With the “first wave” of surgery now complete, Nine Radio managing director Tom Malone says it’s a case of proving and monitoring results as Nine attempts to retain older audiences (minus some of their favourite big, old names), while attracting a younger generation to talk radio. Not to mention converting media buyers from their apparent FM reverie.
No mean feat, but Malone, a former Today and 60 Minutes producer and latterly Nine’s director of sport, is confident that the plan will survive first contact with the ratings – and ultimately secure a bigger share of brand budgets.
No stranger to controversial decisions (Malone had a big hand in Nine flicking the cricket for tennis), he does however, want to set the record straight over Alan Jones’ exit.
“When I took over, the first person I went to see was Alan Jones. He was pretty honest. He said, 'listen, Tom, I'm 78. I don't know how long I'll keep doing it. I've got two years to run. Let's see what happens'.”
Alan Jones: The inside story…
Jones, says Malone, neither jumped nor was pushed. Rather than the reported $20m commercial fallout from the Jacinda Ardern “sock” incident, or an aversion to risk from his new employers, Malone suggests time simply caught up with the man who for decades revelled in delivering unfiltered opinion to Sydney’s largest radio audience, and riding out the consequences.
As Malone puts it:
“When I took over, the first person I went and saw was Alan Jones. For 30 years he's been the most important person on the station in terms of his ability to bring in audiences and advertising,” says Malone.

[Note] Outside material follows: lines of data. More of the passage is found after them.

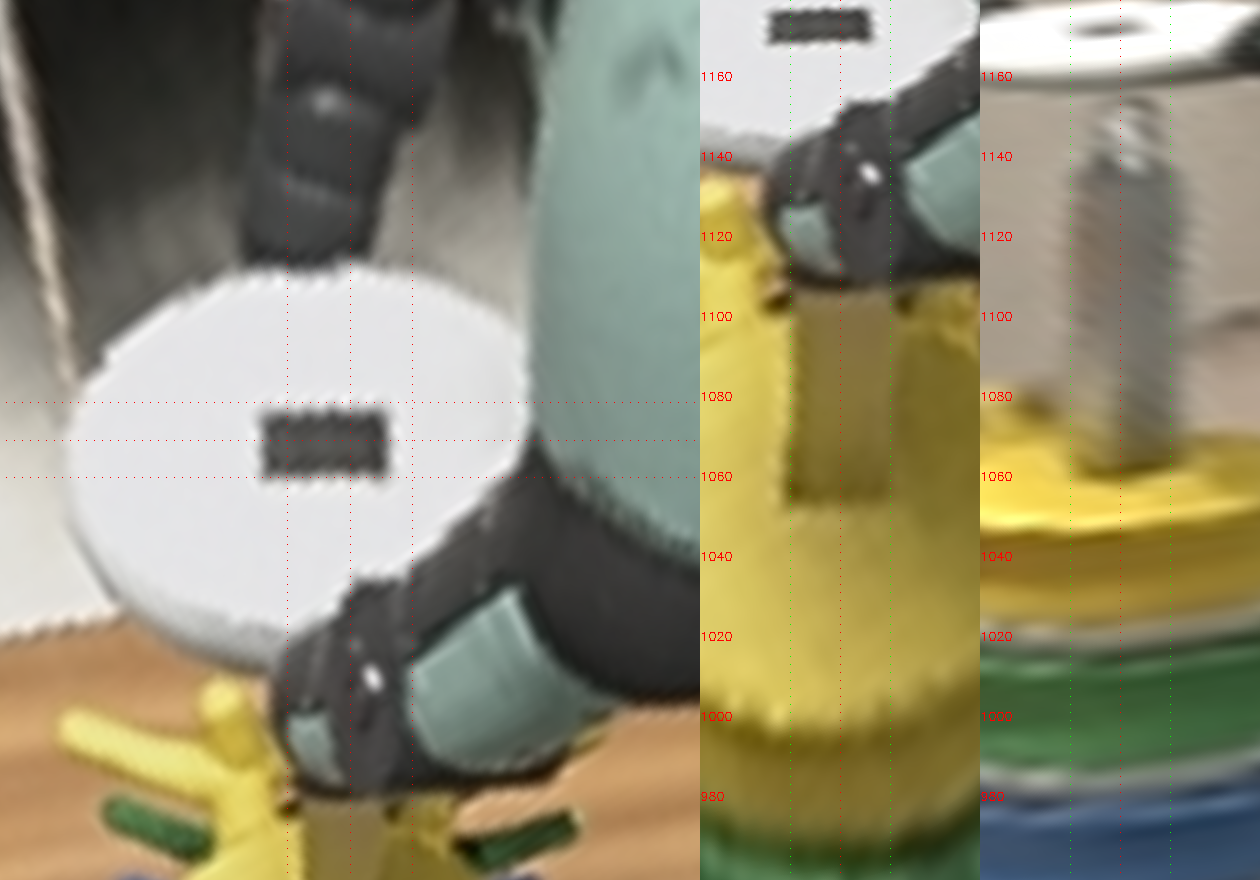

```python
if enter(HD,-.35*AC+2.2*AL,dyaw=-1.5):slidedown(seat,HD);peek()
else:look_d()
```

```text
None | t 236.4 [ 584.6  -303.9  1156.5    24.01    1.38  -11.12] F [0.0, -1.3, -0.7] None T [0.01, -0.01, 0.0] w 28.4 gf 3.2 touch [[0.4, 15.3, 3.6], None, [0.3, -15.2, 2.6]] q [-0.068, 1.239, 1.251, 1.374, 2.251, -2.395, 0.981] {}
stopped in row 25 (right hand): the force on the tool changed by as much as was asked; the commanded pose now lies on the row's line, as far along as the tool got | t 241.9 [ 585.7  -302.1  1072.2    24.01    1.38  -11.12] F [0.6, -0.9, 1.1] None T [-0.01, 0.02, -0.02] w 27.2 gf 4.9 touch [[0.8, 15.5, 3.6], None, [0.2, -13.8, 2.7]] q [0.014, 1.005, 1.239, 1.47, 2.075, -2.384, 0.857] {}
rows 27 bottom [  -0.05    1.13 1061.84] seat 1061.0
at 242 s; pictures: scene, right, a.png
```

“There had obviously been some pretty heavily publicised quarrelling with the former management, so I wanted to make sure he knew we supported him. But he was pretty honest. He said, 'listen, Tom, I'm 78. I don't know how long I'll keep doing it. I've got two years to run. Let's see what happens'.”
Then the bushfires hit, which meant Jones didn’t get a Christmas break, says Malone, followed by Covid-19, which meant he didn’t get a break at Easter. As he turned 79, Jones was isolated at his farm for ten weeks.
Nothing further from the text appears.